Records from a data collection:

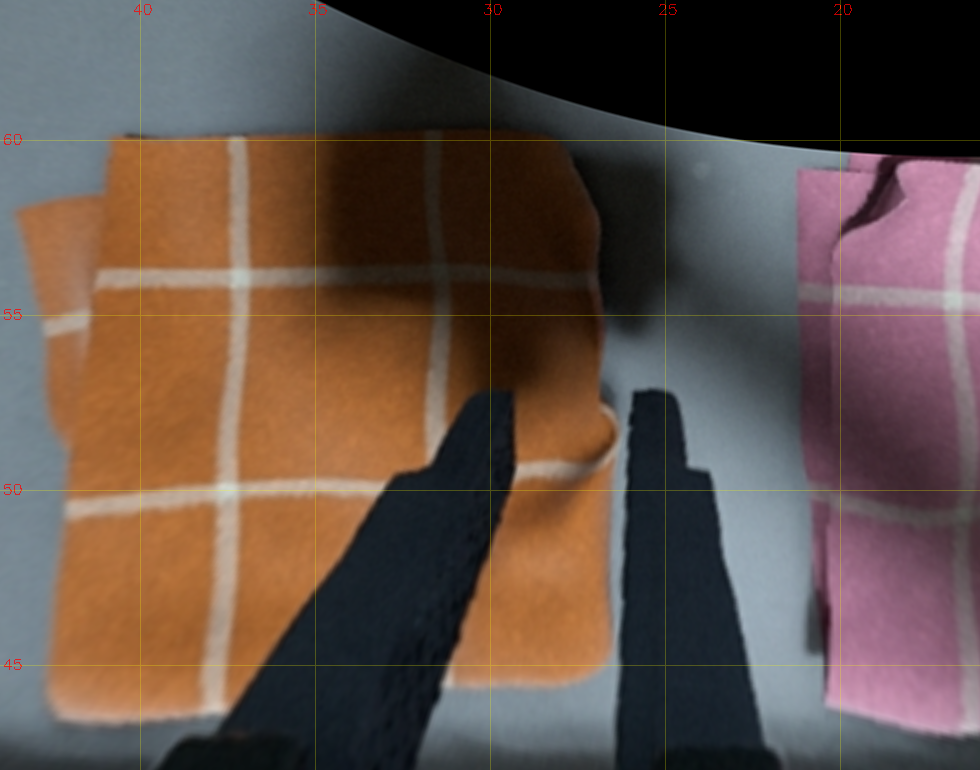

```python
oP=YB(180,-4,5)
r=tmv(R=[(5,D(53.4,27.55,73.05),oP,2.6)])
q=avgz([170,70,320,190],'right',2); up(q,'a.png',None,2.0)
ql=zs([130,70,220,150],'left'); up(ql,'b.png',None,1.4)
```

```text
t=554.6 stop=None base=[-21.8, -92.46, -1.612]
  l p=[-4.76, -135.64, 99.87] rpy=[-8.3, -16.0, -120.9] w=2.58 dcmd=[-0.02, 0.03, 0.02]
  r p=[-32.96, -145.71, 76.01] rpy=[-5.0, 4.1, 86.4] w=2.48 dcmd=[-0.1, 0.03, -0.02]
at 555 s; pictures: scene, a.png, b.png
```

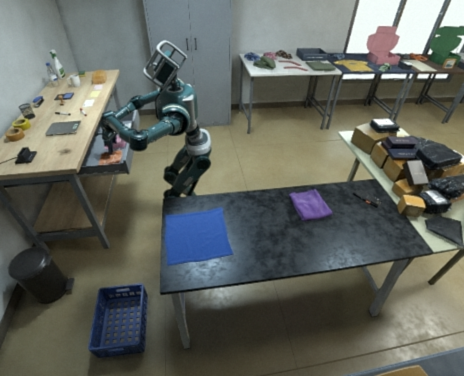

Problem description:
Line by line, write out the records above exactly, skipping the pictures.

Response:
```python
oP=YB(180,-4,5)
r=tmv(R=[(5,D(53.4,27.55,73.05),oP,2.6)])
q=avgz([170,70,320,190],'right',2); up(q,'a.png',None,2.0)
ql=zs([130,70,220,150],'left'); up(ql,'b.png',None,1.4)
```

```text
t=554.6 stop=None base=[-21.8, -92.46, -1.612]
  l p=[-4.76, -135.64, 99.87] rpy=[-8.3, -16.0, -120.9] w=2.58 dcmd=[-0.02, 0.03, 0.02]
  r p=[-32.96, -145.71, 76.01] rpy=[-5.0, 4.1, 86.4] w=2.48 dcmd=[-0.1, 0.03, -0.02]
at 555 s; pictures: scene, a.png, b.png
```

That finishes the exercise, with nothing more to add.